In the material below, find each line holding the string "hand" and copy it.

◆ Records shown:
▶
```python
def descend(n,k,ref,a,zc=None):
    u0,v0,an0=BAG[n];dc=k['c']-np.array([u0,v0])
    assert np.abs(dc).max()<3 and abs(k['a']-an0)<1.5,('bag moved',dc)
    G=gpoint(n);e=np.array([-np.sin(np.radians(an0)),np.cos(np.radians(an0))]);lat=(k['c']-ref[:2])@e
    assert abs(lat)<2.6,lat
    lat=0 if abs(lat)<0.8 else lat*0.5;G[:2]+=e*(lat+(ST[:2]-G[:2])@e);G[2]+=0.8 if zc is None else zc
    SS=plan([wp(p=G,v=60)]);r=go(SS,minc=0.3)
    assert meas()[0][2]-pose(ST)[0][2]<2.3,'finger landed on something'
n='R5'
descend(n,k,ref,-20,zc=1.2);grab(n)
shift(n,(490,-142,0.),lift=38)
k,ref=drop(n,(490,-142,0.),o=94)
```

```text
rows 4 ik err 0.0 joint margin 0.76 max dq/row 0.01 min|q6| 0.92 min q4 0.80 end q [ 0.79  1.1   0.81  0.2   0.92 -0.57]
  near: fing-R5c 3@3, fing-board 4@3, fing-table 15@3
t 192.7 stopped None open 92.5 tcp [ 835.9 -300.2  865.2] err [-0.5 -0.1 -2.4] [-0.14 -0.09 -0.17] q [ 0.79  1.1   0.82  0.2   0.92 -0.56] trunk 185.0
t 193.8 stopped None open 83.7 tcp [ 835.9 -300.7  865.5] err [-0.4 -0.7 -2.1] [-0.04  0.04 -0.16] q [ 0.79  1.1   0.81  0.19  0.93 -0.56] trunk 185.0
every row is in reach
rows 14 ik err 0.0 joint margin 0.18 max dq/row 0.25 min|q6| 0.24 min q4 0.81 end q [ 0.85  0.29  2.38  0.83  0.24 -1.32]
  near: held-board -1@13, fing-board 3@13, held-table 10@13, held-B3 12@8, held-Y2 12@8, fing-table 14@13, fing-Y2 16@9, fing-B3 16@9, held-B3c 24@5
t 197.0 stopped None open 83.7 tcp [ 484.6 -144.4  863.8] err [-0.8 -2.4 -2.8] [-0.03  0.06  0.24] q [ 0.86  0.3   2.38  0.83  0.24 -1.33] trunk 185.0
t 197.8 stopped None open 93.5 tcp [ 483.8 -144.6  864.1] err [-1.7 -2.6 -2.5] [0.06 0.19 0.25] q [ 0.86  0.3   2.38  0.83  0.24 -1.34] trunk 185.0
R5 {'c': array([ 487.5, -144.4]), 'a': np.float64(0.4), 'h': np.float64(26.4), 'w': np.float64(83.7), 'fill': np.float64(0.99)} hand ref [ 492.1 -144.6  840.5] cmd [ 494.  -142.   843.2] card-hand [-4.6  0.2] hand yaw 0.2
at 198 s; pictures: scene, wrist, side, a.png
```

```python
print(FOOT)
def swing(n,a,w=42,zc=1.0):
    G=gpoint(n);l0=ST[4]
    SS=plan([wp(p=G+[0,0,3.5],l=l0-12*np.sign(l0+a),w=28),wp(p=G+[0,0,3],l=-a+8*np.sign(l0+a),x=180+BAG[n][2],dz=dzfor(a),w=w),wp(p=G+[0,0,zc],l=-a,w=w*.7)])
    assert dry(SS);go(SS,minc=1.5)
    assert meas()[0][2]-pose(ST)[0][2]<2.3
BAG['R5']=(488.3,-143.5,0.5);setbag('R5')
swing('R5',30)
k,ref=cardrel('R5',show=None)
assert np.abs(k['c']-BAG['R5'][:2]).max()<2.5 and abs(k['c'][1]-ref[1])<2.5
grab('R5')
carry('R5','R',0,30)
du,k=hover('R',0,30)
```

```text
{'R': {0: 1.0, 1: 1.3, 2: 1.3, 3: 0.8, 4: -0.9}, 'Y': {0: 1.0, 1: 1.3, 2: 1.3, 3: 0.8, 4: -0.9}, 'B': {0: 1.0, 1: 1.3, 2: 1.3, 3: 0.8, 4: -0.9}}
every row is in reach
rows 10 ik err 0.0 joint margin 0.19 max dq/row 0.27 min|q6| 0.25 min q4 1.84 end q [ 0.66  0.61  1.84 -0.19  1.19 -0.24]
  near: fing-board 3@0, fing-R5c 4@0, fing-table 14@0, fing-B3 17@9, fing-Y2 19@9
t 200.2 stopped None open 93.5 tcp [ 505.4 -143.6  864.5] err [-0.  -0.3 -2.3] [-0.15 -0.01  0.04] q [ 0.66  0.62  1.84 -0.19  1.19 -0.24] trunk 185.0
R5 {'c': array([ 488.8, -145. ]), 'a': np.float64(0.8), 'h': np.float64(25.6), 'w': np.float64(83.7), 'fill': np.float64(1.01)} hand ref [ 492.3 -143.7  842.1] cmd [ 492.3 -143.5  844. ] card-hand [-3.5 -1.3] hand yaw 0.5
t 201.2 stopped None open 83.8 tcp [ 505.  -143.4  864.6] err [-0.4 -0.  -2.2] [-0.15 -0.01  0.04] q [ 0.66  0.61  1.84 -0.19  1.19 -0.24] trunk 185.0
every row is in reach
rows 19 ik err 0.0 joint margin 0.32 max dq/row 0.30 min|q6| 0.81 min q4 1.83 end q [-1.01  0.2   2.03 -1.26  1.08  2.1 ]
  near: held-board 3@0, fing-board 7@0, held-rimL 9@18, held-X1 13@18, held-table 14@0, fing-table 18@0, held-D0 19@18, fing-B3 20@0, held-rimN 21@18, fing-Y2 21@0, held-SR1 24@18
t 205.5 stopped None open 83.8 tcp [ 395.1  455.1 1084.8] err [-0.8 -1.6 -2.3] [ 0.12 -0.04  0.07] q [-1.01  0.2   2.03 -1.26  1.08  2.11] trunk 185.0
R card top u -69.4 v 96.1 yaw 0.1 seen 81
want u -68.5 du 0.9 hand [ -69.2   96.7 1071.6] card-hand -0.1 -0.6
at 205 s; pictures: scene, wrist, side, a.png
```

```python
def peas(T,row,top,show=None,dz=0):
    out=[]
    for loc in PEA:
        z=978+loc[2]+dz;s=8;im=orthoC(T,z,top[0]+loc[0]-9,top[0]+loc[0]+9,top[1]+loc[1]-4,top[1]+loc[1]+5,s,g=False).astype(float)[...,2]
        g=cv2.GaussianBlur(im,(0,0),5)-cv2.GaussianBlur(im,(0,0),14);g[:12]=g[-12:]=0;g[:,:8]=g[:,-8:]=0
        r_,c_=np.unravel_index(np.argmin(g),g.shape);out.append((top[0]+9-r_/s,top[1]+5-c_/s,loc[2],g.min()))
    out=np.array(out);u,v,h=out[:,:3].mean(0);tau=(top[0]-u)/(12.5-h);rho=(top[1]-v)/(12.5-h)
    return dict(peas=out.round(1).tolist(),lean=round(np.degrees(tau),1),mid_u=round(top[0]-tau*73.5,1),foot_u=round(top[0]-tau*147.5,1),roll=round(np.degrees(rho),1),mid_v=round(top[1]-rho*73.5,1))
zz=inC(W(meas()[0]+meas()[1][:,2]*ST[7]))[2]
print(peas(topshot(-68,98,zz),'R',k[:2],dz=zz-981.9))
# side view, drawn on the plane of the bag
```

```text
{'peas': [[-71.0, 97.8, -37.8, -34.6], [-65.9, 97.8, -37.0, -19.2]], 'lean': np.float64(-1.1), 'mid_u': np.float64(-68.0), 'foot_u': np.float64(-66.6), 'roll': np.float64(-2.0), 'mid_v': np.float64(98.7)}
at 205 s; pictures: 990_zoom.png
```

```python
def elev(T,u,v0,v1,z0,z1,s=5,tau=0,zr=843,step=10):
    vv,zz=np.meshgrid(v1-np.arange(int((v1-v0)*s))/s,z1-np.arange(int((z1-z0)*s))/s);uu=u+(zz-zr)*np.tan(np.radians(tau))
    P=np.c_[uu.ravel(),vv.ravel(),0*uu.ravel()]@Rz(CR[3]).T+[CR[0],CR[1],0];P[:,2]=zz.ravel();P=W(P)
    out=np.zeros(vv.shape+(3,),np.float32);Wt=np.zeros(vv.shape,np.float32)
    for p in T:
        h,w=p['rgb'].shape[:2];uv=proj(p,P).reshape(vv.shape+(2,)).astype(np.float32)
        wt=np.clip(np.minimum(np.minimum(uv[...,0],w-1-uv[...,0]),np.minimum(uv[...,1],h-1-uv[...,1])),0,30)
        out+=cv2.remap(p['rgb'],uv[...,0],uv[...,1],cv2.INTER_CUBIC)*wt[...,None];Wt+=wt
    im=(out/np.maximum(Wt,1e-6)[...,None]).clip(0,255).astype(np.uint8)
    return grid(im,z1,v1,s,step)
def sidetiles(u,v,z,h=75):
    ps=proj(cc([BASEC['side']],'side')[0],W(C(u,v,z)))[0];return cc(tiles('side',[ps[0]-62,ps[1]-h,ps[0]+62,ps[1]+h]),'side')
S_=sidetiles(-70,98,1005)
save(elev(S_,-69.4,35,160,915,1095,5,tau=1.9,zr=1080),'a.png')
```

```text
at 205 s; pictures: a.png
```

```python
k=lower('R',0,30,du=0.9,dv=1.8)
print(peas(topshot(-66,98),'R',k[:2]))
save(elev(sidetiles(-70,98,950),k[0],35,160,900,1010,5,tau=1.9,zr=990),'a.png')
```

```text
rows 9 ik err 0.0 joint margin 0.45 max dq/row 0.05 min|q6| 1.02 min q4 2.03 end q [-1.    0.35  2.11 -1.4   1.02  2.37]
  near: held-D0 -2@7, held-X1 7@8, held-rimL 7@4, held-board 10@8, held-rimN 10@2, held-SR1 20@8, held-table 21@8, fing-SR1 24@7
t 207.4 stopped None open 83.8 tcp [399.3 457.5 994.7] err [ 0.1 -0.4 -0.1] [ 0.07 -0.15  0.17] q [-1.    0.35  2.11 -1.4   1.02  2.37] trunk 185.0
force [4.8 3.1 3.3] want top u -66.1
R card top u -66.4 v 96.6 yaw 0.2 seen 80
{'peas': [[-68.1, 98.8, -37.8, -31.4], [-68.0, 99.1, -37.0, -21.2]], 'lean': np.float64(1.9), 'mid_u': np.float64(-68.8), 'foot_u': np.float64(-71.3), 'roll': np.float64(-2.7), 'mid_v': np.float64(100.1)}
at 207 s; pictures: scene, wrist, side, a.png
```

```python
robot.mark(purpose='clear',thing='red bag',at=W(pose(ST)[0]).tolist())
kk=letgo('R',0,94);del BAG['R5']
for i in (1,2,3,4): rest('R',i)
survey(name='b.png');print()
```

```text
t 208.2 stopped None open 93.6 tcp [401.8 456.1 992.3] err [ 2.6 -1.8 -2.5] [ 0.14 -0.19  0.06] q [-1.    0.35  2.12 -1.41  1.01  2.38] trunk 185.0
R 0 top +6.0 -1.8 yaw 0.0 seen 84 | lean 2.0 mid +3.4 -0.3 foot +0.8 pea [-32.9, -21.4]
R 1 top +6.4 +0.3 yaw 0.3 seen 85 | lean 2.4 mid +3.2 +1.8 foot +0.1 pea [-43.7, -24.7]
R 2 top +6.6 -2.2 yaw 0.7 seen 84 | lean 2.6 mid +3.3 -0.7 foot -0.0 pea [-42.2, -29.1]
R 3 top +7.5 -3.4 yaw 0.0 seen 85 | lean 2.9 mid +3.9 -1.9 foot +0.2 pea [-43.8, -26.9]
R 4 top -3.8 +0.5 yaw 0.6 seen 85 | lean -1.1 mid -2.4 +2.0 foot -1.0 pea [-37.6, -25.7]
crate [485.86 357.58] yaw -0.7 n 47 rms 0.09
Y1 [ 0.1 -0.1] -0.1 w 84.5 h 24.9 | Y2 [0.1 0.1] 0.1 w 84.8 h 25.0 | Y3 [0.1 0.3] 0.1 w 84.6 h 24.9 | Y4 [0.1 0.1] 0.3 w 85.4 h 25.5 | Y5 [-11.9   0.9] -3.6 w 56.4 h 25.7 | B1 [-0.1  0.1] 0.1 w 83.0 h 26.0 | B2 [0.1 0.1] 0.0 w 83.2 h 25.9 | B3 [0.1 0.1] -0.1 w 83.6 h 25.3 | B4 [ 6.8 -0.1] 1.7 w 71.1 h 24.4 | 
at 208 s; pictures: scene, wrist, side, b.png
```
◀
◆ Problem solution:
R5 {'c': array([ 487.5, -144.4]), 'a': np.float64(0.4), 'h': np.float64(26.4), 'w': np.float64(83.7), 'fill': np.float64(0.99)} hand ref [ 492.1 -144.6  840.5] cmd [ 494.  -142.   843.2] card-hand [-4.6  0.2] hand yaw 0.2
R5 {'c': array([ 488.8, -145. ]), 'a': np.float64(0.8), 'h': np.float64(25.6), 'w': np.float64(83.7), 'fill': np.float64(1.01)} hand ref [ 492.3 -143.7  842.1] cmd [ 492.3 -143.5  844. ] card-hand [-3.5 -1.3] hand yaw 0.5
want u -68.5 du 0.9 hand [ -69.2   96.7 1071.6] card-hand -0.1 -0.6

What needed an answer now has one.